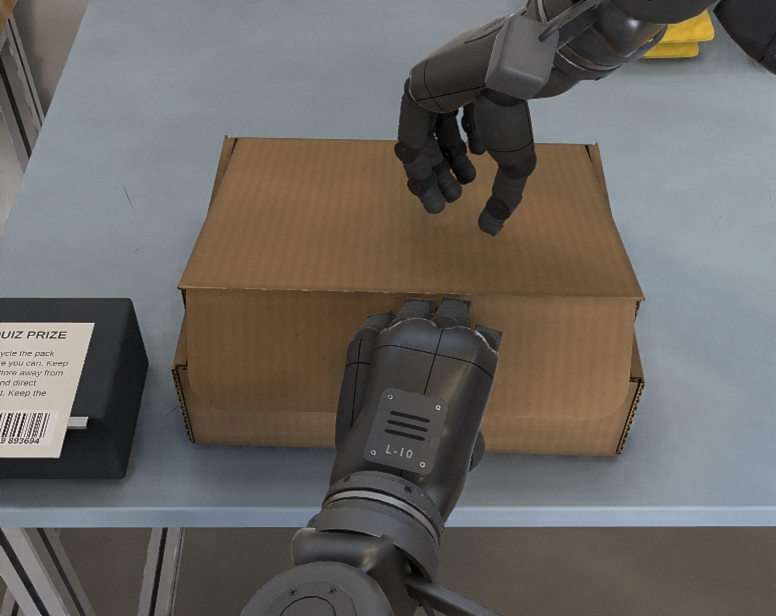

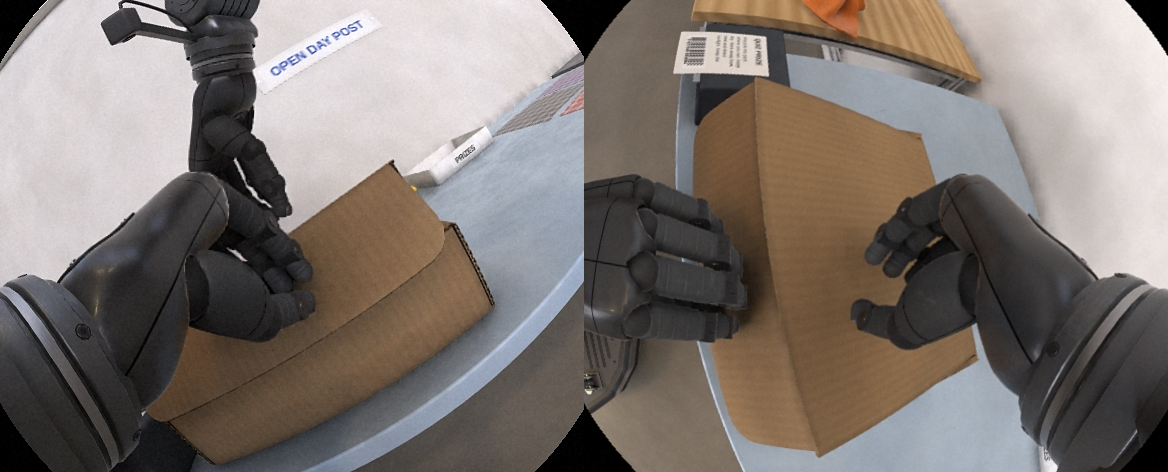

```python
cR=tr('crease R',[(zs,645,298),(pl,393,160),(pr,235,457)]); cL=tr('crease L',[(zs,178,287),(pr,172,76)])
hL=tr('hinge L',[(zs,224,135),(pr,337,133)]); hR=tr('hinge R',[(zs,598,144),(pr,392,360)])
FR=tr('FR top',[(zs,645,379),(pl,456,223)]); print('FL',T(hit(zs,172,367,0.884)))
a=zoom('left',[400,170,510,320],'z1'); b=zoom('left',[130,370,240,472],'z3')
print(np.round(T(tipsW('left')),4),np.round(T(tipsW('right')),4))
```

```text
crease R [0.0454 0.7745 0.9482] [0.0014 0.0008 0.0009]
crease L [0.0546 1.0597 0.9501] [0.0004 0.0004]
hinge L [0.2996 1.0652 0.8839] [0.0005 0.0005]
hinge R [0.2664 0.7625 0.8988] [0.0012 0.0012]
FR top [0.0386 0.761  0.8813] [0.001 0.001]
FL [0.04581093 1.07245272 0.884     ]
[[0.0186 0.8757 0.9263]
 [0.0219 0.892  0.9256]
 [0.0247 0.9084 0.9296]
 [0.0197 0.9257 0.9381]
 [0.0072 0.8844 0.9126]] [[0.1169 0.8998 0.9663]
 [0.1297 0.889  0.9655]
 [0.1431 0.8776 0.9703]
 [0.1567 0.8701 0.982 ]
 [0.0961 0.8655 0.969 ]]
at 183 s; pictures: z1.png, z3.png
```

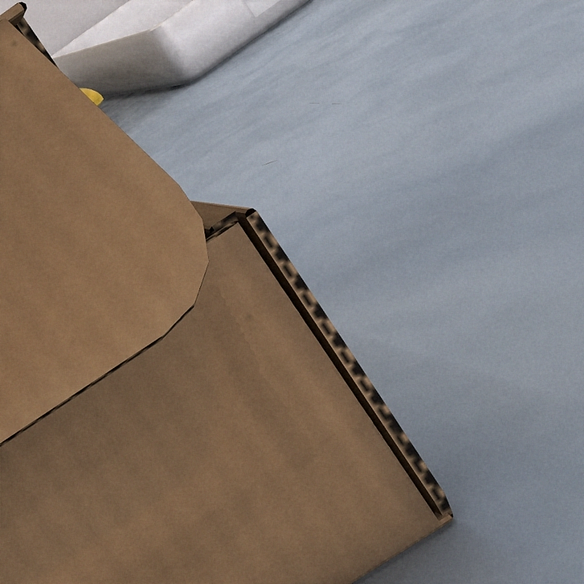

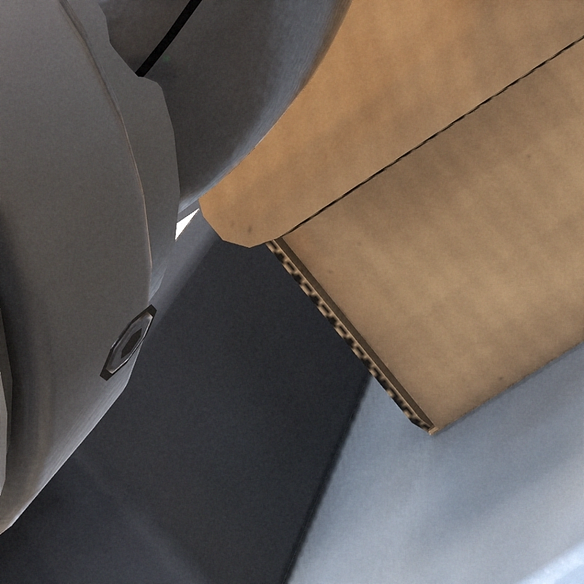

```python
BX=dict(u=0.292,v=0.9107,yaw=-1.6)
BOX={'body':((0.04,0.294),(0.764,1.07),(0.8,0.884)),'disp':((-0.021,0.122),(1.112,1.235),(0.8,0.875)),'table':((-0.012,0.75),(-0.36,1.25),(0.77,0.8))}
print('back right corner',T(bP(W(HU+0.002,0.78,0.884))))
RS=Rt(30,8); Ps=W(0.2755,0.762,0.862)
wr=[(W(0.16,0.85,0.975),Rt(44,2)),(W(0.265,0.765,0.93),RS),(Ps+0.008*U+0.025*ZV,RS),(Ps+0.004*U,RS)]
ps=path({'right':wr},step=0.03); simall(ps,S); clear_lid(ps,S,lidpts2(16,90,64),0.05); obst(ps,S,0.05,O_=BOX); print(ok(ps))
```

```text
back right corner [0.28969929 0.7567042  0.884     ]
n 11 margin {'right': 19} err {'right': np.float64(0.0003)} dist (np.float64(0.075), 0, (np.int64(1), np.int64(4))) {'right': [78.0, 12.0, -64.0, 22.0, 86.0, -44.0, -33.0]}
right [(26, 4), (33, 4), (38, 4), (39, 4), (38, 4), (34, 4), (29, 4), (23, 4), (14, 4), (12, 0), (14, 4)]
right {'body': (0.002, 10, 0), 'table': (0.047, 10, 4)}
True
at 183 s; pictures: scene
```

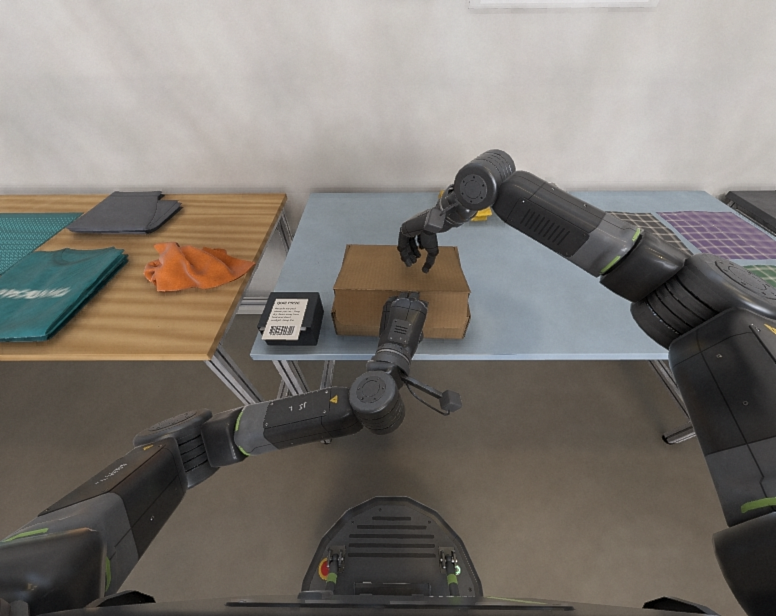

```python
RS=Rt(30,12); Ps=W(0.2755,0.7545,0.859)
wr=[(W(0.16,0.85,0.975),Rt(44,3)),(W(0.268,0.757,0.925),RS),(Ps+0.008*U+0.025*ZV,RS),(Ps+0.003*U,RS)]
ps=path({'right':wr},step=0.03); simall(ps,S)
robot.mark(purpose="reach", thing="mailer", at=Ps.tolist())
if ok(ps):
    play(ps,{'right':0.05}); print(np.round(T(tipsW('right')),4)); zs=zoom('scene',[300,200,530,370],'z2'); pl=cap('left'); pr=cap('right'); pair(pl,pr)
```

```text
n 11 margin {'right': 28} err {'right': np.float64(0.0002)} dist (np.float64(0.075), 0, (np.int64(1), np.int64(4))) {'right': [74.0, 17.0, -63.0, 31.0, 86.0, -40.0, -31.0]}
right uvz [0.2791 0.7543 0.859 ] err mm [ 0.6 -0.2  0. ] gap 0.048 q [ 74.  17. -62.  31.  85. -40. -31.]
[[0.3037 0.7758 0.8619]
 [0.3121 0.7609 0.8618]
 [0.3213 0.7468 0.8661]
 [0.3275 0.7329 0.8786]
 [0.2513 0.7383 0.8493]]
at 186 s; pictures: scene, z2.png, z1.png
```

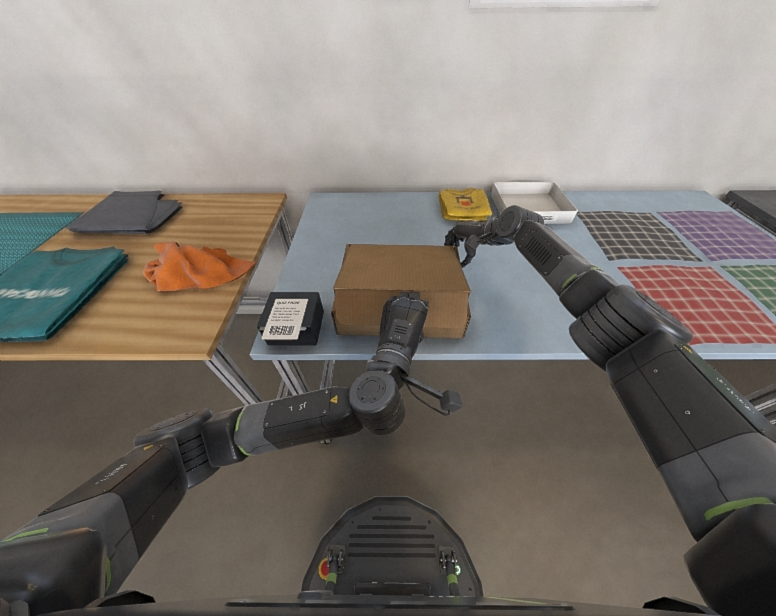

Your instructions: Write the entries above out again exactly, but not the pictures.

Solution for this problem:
```python
cR=tr('crease R',[(zs,645,298),(pl,393,160),(pr,235,457)]); cL=tr('crease L',[(zs,178,287),(pr,172,76)])
hL=tr('hinge L',[(zs,224,135),(pr,337,133)]); hR=tr('hinge R',[(zs,598,144),(pr,392,360)])
FR=tr('FR top',[(zs,645,379),(pl,456,223)]); print('FL',T(hit(zs,172,367,0.884)))
a=zoom('left',[400,170,510,320],'z1'); b=zoom('left',[130,370,240,472],'z3')
print(np.round(T(tipsW('left')),4),np.round(T(tipsW('right')),4))
```

```text
crease R [0.0454 0.7745 0.9482] [0.0014 0.0008 0.0009]
crease L [0.0546 1.0597 0.9501] [0.0004 0.0004]
hinge L [0.2996 1.0652 0.8839] [0.0005 0.0005]
hinge R [0.2664 0.7625 0.8988] [0.0012 0.0012]
FR top [0.0386 0.761  0.8813] [0.001 0.001]
FL [0.04581093 1.07245272 0.884     ]
[[0.0186 0.8757 0.9263]
 [0.0219 0.892  0.9256]
 [0.0247 0.9084 0.9296]
 [0.0197 0.9257 0.9381]
 [0.0072 0.8844 0.9126]] [[0.1169 0.8998 0.9663]
 [0.1297 0.889  0.9655]
 [0.1431 0.8776 0.9703]
 [0.1567 0.8701 0.982 ]
 [0.0961 0.8655 0.969 ]]
at 183 s; pictures: z1.png, z3.png
```



```python
BX=dict(u=0.292,v=0.9107,yaw=-1.6)
BOX={'body':((0.04,0.294),(0.764,1.07),(0.8,0.884)),'disp':((-0.021,0.122),(1.112,1.235),(0.8,0.875)),'table':((-0.012,0.75),(-0.36,1.25),(0.77,0.8))}
print('back right corner',T(bP(W(HU+0.002,0.78,0.884))))
RS=Rt(30,8); Ps=W(0.2755,0.762,0.862)
wr=[(W(0.16,0.85,0.975),Rt(44,2)),(W(0.265,0.765,0.93),RS),(Ps+0.008*U+0.025*ZV,RS),(Ps+0.004*U,RS)]
ps=path({'right':wr},step=0.03); simall(ps,S); clear_lid(ps,S,lidpts2(16,90,64),0.05); obst(ps,S,0.05,O_=BOX); print(ok(ps))
```

```text
back right corner [0.28969929 0.7567042  0.884     ]
n 11 margin {'right': 19} err {'right': np.float64(0.0003)} dist (np.float64(0.075), 0, (np.int64(1), np.int64(4))) {'right': [78.0, 12.0, -64.0, 22.0, 86.0, -44.0, -33.0]}
right [(26, 4), (33, 4), (38, 4), (39, 4), (38, 4), (34, 4), (29, 4), (23, 4), (14, 4), (12, 0), (14, 4)]
right {'body': (0.002, 10, 0), 'table': (0.047, 10, 4)}
True
at 183 s; pictures: scene
```


```python
RS=Rt(30,12); Ps=W(0.2755,0.7545,0.859)
wr=[(W(0.16,0.85,0.975),Rt(44,3)),(W(0.268,0.757,0.925),RS),(Ps+0.008*U+0.025*ZV,RS),(Ps+0.003*U,RS)]
ps=path({'right':wr},step=0.03); simall(ps,S)
robot.mark(purpose="reach", thing="mailer", at=Ps.tolist())
if ok(ps):
    play(ps,{'right':0.05}); print(np.round(T(tipsW('right')),4)); zs=zoom('scene',[300,200,530,370],'z2'); pl=cap('left'); pr=cap('right'); pair(pl,pr)
```

```text
n 11 margin {'right': 28} err {'right': np.float64(0.0002)} dist (np.float64(0.075), 0, (np.int64(1), np.int64(4))) {'right': [74.0, 17.0, -63.0, 31.0, 86.0, -40.0, -31.0]}
right uvz [0.2791 0.7543 0.859 ] err mm [ 0.6 -0.2  0. ] gap 0.048 q [ 74.  17. -62.  31.  85. -40. -31.]
[[0.3037 0.7758 0.8619]
 [0.3121 0.7609 0.8618]
 [0.3213 0.7468 0.8661]
 [0.3275 0.7329 0.8786]
 [0.2513 0.7383 0.8493]]
at 186 s; pictures: scene, z2.png, z1.png
```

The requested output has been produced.